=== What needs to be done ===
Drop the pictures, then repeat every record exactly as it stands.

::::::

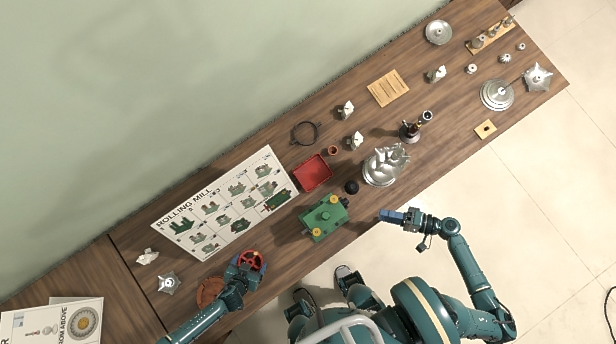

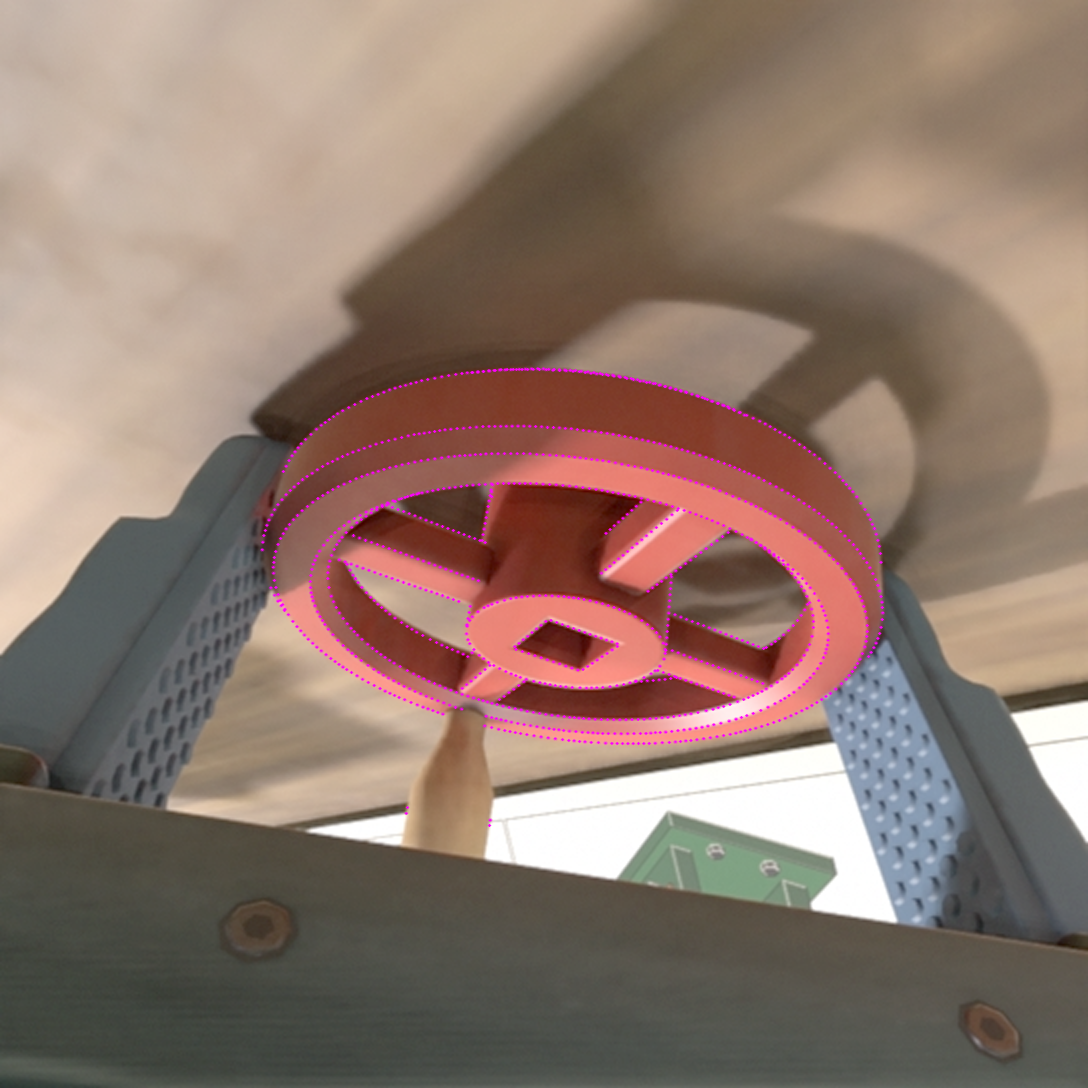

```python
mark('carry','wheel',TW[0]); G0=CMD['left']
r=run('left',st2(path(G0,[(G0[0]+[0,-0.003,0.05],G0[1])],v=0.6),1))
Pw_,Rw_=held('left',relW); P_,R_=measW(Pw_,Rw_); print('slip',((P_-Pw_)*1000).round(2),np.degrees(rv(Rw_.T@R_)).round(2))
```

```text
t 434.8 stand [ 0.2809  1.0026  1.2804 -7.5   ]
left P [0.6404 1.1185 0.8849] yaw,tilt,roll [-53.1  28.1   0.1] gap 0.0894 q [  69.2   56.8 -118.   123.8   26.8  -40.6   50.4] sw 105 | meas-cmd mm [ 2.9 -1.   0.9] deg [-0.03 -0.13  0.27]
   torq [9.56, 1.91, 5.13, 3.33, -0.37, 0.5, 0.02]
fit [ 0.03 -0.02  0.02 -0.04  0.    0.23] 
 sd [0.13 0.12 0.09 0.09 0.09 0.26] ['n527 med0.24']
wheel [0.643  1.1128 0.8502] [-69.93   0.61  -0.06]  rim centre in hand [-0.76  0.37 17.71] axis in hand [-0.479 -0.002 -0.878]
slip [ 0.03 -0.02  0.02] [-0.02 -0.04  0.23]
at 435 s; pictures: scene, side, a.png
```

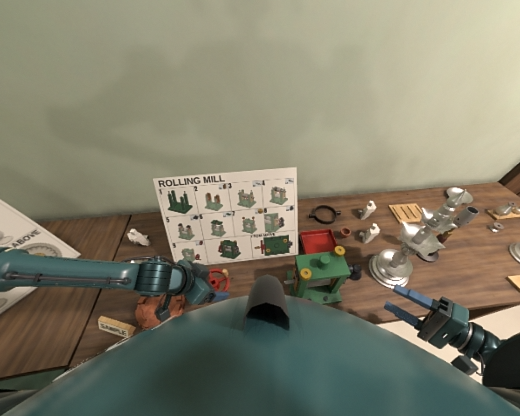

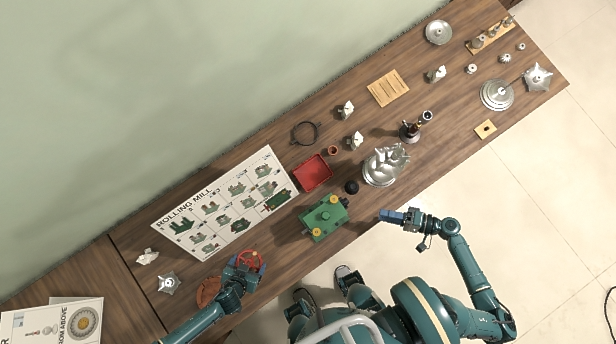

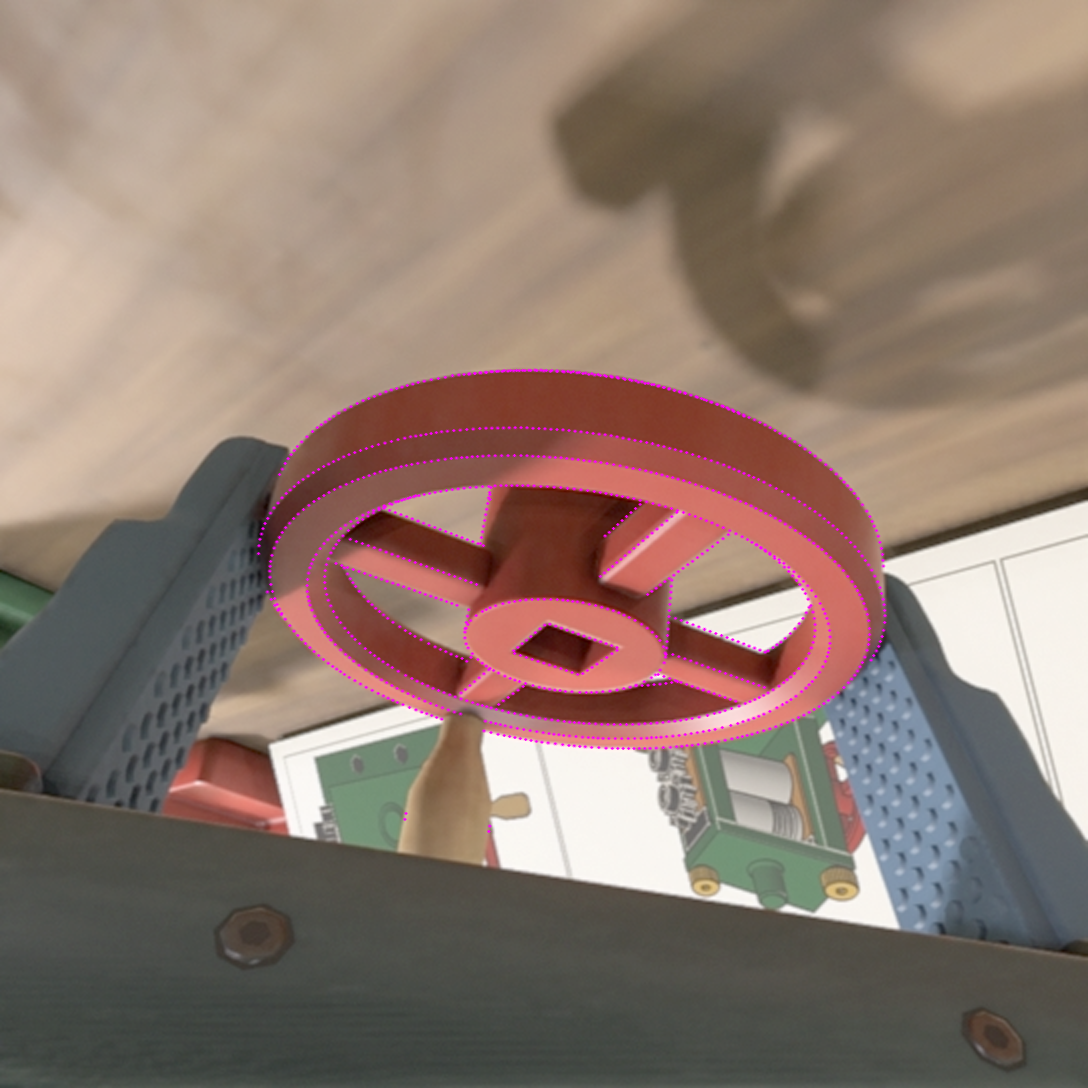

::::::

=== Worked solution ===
```python
mark('carry','wheel',TW[0]); G0=CMD['left']
r=run('left',st2(path(G0,[(G0[0]+[0,-0.003,0.05],G0[1])],v=0.6),1))
Pw_,Rw_=held('left',relW); P_,R_=measW(Pw_,Rw_); print('slip',((P_-Pw_)*1000).round(2),np.degrees(rv(Rw_.T@R_)).round(2))
```

```text
t 434.8 stand [ 0.2809  1.0026  1.2804 -7.5   ]
left P [0.6404 1.1185 0.8849] yaw,tilt,roll [-53.1  28.1   0.1] gap 0.0894 q [  69.2   56.8 -118.   123.8   26.8  -40.6   50.4] sw 105 | meas-cmd mm [ 2.9 -1.   0.9] deg [-0.03 -0.13  0.27]
   torq [9.56, 1.91, 5.13, 3.33, -0.37, 0.5, 0.02]
fit [ 0.03 -0.02  0.02 -0.04  0.    0.23] 
 sd [0.13 0.12 0.09 0.09 0.09 0.26] ['n527 med0.24']
wheel [0.643  1.1128 0.8502] [-69.93   0.61  -0.06]  rim centre in hand [-0.76  0.37 17.71] axis in hand [-0.479 -0.002 -0.878]
slip [ 0.03 -0.02  0.02] [-0.02 -0.04  0.23]
at 435 s; pictures: scene, side, a.png
```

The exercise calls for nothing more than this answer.